De esa manera, aparte de administrar los recursos cotidianos en aras de objetivos institucionales o sociales, los archivos son la memoria de la administración; es decir, una vez que los documentos han dejado de tener vigencia para los fines institucionales inmediatos, el archivo

se conserva con fines históricos porque brinda un conocimiento retrospectivo de la institución a lo largo del tiempo y a lo largo de la estructura orgánica y funcional con que ha desarrollado sus acciones.

Los archivos son, pues, la memoria de la administración, pero no una memoria formada por datos inconexos, desligados entre sí, sino un conjunto de documentos que reflejan todos los aspectos orgánicos, funcionales, estructurales y jurídico-normativos de la institución que los generó.

Más allá de concebir el trabajo del archivista como el de un especialista en administrar y proporcionar la información –ya para la propia institución productora del archivo, ya para la investigación histórico-cultural–, ahora que en el país aflora el sentido democrático del pueblo, es preciso pensar en el acceso a la información como instrumento de la democracia.

En México, la transparencia y el acceso a la información pública gubernamental por parte del ciudadano constituyen un derecho establecido en la ley del mismo nombre publicada en 2002. El ciudadano se convierte entonces en un usuario, tal vez el más exigente, del archivo. Esta nueva situación demanda del profesional de los archivos mayor capacidad de respuesta a las exigencias de una ciudadanía que abre los ojos a la posibilidad de fiscalizar de manera directa a sus gobernantes.

Con su interés, el ciudadano dinamiza los archivos y les otorga una gran responsabilidad: ser garantes de la democracia, de la transparencia, del acceso a la información. Esto, en definitiva, le imprime un nuevo rumbo a los archivos y a su ciencia, la archivística; los coloca en un sitio importante, que el ciudadano debe tomar en cuenta si quiere ejercer realmente el poder.

Quien consulta los archivos se interesa en particular por los administrativos, pues albergan la información que se requiere para exigir la rendición de cuentas y de alguna manera interactuar con las instituciones en aras de ese objetivo.

El archivista no puede ni debe quedarse solamente en el papel de profesional que administra y proporciona la información. El archivista debe, además, como hemos dicho al inicio, contribuir al desarrollo de su disciplina construyendo cotidianamente un conocimiento archivístico más allá del servicio y la utilidad, un conocimiento válido por sí mismo. Debe ser el constructor del conocimiento de las sociedades a través del conocimiento de las instituciones y, más en particular, de sus archivos.

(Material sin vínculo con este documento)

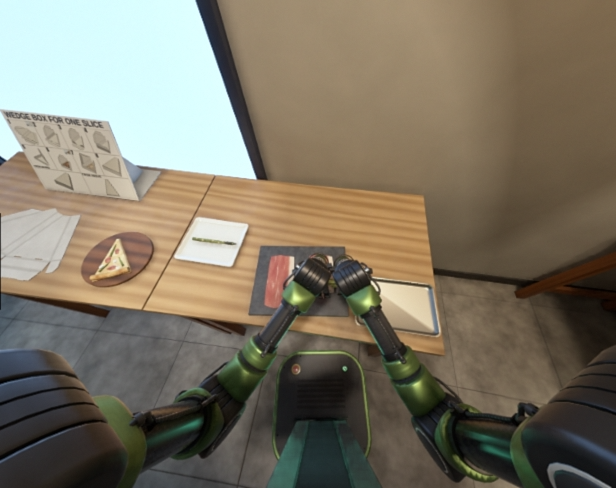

En conclusión, el archivo y sus documentos han estado y seguirán estando presentes en las decisiones de las autoridades de los diversos niveles; han estado y seguirán estando en el desarrollo de las instituciones de gobierno y de todas las demás de la sociedad porque los archivos son como las ideas, las palabras, los pensamientos, que ahí están y su aprovechamiento depende de los usuarios; por supuesto, pueden ser armas de una dictadura, recursos de un gobierno en busca de su legitimidad o, aún más, recursos del ciudadano que ejerce su derecho a la información y los demás que le atañen dentro de la sociedad.

Referencias

LEÓN-PORTILLA, M. (2004). Tlacaélel, un sabio poder detrás del trono. En Letras Libres, marzo, pp. 26-28. PEREDO, R. (2001). Tlacaélel. El inventor del miedo. Xalapa: Fondo Editorial Xalapeño. SIGÜENZA, C. (1932). Alboroto y motín de los indios de México del 8 de junio de 1692: Relación de don Carlos de Sigüenza y Góngora en una carta dirigida al almirante don Andrés de Pez, Irving A.

Leonard. México: Museo Nacional de Arqueología, Historia y Etnografía.